Exploitation minière illégale, crime organisé et fragilité de l’État : un débat crucial au Pérou
L’exploitation minière illégale, ses liens avec le crime organisé et la fragilité de l’État ont été au cœur des discussions lors du Forum de la société civile de Perumin 37. Entrepreneurs, universitaires et dirigeants syndicaux se sont accordés à dire que l’absence de l’État, la corruption et le manque d’incitations à la formalisation créent un environnement risqué qui compromet l’investissement, la croissance économique et la gouvernance. Le consensus général est qu’une action immédiate est nécessaire pour restaurer l’institutionnalité, combler les lacunes infrastructurelles et renforcer la confiance des citoyens avant les élections de 2026.
María Cecilia Villegas, PDG du capitalisme conscient du Pérou, a souligné l’existence d’une “relation absolument directe entre l’exploitation minière illégale et le crime organisé, sans aucun doute”. Elle a critiqué l’impunité dont jouissent ces mafias, facilitée par la corruption de responsables locaux et régionaux, voire nationaux. Elle a également averti que le manque de volonté politique pour lutter contre l’illégalité a permis à ce fléau de s’étendre.
Villegas a appelé les entrepreneurs à s’engager davantage dans la politique, soulignant que l’inaction pourrait transformer le Pérou en un “Mexique, et même un Mexique plus pauvre, où les citoyens doivent vivre entourés de gardes du corps”.
Elle a également insisté sur la nécessité de revoir le rôle des entreprises d’État, citant Petro-Peru comme un exemple de cercle vicieux de demandes de ressources supplémentaires.

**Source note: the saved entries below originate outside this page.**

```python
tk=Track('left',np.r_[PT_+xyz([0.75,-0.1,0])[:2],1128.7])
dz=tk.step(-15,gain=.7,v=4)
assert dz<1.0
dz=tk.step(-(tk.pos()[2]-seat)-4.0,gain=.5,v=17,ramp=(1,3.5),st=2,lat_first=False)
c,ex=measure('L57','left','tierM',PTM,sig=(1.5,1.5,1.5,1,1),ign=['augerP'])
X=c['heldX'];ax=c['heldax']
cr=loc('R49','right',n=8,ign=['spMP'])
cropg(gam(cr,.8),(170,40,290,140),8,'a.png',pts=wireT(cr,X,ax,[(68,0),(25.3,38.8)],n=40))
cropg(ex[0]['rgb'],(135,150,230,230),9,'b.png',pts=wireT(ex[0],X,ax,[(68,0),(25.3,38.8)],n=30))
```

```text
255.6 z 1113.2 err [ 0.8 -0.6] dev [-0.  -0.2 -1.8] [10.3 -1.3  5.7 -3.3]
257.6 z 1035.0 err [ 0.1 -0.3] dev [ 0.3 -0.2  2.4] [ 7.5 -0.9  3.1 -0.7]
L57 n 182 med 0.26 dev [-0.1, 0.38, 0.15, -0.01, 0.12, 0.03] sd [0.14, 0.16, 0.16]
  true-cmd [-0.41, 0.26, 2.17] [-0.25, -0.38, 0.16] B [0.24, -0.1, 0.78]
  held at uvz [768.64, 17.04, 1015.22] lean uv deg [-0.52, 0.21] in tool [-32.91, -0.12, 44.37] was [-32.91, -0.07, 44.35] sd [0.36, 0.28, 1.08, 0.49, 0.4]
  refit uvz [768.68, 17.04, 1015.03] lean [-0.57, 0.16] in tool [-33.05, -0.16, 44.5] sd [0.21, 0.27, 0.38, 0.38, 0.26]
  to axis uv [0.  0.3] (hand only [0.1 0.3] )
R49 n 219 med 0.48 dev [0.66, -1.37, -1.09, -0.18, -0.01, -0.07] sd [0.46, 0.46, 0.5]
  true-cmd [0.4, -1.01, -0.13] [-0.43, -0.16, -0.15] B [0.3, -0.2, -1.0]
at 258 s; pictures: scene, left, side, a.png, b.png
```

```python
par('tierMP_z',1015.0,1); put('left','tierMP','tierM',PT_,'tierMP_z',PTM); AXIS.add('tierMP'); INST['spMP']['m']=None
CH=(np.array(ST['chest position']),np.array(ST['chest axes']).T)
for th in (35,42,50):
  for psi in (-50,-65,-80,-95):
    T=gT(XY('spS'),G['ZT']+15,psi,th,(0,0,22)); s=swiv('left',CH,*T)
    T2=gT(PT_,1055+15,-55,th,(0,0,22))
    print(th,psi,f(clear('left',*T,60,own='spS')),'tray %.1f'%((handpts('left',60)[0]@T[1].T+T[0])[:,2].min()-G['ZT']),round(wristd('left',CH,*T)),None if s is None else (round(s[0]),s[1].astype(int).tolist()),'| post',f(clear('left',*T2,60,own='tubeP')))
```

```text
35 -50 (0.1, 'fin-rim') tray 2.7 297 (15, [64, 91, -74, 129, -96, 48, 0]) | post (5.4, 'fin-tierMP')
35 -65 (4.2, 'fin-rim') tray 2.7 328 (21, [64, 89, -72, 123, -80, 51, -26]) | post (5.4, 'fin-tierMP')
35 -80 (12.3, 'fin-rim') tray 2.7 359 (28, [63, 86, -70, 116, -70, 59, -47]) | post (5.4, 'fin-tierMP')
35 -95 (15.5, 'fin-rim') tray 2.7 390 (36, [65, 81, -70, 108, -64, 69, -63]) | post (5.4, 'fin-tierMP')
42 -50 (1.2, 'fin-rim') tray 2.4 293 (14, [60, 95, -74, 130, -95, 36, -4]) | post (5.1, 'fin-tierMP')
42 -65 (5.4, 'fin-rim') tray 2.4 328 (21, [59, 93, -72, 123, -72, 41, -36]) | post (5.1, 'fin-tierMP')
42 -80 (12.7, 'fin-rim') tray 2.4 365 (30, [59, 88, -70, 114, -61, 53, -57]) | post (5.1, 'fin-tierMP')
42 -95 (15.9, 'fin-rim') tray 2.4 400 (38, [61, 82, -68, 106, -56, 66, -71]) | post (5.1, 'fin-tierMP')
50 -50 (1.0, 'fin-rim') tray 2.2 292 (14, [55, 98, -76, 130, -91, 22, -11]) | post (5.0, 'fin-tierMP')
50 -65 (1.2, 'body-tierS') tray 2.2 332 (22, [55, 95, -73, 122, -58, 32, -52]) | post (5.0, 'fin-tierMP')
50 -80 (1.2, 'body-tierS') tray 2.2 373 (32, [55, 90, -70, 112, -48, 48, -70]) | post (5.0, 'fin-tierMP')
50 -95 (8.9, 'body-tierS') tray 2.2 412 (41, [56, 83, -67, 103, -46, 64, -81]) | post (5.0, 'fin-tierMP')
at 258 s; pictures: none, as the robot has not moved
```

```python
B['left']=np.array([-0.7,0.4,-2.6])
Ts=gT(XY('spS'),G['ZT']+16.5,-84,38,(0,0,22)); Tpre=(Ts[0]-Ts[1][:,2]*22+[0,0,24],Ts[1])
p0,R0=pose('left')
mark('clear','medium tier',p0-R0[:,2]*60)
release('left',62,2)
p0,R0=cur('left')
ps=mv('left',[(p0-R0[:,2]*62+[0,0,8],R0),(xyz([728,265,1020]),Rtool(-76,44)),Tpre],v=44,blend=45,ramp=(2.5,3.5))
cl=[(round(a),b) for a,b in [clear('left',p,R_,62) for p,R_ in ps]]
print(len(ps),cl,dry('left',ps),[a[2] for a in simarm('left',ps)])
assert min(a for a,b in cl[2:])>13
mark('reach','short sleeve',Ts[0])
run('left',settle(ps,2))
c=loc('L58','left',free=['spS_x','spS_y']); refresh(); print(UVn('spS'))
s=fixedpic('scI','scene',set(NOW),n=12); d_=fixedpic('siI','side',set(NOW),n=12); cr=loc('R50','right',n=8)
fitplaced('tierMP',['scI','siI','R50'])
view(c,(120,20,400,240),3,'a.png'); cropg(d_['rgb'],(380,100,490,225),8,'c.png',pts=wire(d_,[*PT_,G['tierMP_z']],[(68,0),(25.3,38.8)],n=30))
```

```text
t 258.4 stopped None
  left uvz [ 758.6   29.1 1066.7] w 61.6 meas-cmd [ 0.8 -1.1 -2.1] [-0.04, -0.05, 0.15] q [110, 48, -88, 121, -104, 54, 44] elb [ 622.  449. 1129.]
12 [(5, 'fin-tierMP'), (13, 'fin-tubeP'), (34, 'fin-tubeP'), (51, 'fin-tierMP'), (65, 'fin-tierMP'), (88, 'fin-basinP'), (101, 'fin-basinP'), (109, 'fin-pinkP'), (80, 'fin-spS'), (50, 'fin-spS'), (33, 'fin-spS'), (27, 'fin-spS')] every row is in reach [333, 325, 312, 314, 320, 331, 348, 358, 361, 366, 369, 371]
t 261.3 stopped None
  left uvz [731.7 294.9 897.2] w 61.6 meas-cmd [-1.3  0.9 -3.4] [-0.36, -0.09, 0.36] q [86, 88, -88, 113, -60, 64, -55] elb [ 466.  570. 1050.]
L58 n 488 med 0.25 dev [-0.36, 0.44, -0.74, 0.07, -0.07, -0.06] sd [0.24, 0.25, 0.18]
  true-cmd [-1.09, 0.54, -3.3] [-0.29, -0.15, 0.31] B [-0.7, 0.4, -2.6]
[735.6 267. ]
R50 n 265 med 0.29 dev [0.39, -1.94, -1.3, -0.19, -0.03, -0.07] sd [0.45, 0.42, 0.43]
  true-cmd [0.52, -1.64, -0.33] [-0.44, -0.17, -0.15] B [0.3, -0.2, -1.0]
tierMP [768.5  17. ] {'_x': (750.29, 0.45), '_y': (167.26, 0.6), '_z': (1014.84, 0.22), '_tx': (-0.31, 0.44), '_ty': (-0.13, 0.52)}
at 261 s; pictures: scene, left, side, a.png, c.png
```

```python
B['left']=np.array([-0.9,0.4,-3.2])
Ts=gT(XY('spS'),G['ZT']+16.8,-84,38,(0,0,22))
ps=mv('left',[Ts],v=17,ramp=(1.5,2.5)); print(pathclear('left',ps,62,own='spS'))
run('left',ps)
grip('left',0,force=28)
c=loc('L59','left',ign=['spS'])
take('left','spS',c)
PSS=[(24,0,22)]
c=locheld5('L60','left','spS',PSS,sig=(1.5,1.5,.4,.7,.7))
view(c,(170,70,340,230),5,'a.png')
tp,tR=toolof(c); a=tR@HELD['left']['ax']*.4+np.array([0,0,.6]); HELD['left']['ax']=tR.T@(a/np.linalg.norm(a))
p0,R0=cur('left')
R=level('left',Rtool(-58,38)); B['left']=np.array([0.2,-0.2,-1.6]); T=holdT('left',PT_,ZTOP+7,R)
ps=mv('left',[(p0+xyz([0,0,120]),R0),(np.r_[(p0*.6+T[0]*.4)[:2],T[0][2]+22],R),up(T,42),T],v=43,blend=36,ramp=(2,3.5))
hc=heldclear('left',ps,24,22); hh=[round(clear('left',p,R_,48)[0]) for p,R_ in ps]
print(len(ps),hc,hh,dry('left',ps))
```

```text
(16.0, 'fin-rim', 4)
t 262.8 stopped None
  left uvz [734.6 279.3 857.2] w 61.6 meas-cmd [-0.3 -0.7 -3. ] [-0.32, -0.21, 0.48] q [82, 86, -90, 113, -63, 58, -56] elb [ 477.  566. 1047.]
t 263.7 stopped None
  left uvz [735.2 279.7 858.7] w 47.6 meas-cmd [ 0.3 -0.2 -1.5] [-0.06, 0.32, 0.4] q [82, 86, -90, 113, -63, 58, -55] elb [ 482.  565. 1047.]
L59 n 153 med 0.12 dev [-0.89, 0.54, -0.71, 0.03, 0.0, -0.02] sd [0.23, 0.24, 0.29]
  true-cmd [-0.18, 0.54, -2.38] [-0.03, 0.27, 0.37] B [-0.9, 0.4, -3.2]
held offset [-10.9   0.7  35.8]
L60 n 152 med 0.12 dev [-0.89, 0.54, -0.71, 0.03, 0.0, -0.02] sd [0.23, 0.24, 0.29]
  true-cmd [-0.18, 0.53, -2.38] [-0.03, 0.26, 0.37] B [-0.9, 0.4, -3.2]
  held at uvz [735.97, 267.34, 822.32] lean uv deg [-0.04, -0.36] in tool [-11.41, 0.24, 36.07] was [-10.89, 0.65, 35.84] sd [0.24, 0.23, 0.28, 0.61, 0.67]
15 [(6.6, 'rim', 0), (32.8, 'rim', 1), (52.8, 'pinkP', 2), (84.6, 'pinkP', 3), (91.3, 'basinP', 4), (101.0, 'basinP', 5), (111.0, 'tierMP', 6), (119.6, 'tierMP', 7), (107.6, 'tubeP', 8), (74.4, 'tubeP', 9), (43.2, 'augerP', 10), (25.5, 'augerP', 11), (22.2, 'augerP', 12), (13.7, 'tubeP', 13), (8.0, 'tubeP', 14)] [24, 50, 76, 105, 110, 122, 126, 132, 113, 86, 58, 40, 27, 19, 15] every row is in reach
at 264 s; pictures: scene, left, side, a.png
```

Waldo Mendoza, vice-chancelier de l’Université pontificale catholique du Pérou et ancien ministre de l’économie, a souligné que le Pérou ne profite pas pleinement de la conjoncture internationale favorable. “Les conditions d’échange sont à leur plus haut niveau, mais l’économie n’a augmenté que de 2% et l’investissement de 1%”, a-t-il constaté. Il a attribué cette situation à l’affaiblissement de la politique publique et à l’impact de la criminalité, qui augmentent les coûts et les risques d’investissement, freinant ainsi la croissance privée.
Alonso Rey, président de COMEX, a mis en évidence le taux élevé d’informalité au Pérou (entre 80% et 85%), reprochant à l’État de créer des obstacles à la formalisation. “Ceux qui veulent se formaliser se heurtent à des portes closes, des pierres jetées, et ne peuvent pas le faire. Les municipalités sont les pires, car elles chassent les informels et ne leur permettent pas d’opérer”, a-t-il déclaré.
Concernant le secteur minier, il a été souligné que le développement d’une mine nécessite “400 autorisations”. Malgré le paiement de 26 860 millions de soles de canon minier entre 2022 et 2024, 17 460 millions de soles n’ont pas été exécutés. Il a été proposé de gérer ces ressources par le biais de fiducies privilégiant les projets à fort impact, afin d’éviter l’accumulation d’œuvres inachevées. Il a également appelé les citoyens à s’informer avant de voter et à rompre avec le cycle des mauvaises autorités qui entravent le développement.
Julia Torreblanca, présidente du SNMPE, a souligné l’importance du mécanisme des travaux pour les taxes. “Dans le cas de Cerro Verde, nous avons commencé à utiliser ce mécanisme fin 2023. Nous avons déjà sept projets en cours, et nous sommes très satisfaits des résultats”, a-t-elle précisé.
Elle a salué les récentes modifications juridiques qui accélèrent les processus d’approbation technique et permettent d’inclure la maintenance et les services, tout en soulignant la nécessité de prioriser les besoins de base. “Si la population n’a pas d’eau, de drainage ou d’écoles, nous ne pouvons pas consacrer les travaux pour les taxes à la construction d’un stade ou d’une piscine”, a-t-elle affirmé. Elle a également préconisé la numérisation des procédures, la professionnalisation de la fonction publique et le renforcement des ressources allouées à la police et au pouvoir judiciaire.
Le forum s’est conclu par un appel à l’action en vue de 2026, avec la proposition de promouvoir un pacte de gouvernance et de transparence engageant les candidats à ne pas financer leurs campagnes avec des fonds provenant d’activités illégales. Villegas a insisté sur le fait que “les chefs d’entreprise ont une voix forte et doivent la mettre au service des citoyens et du développement du pays”. L’appel final a été de restaurer l’État et de renforcer les institutions, convaincus que ce n’est qu’alors que la croissance, l’emploi et la sécurité à long terme pourront être assurés.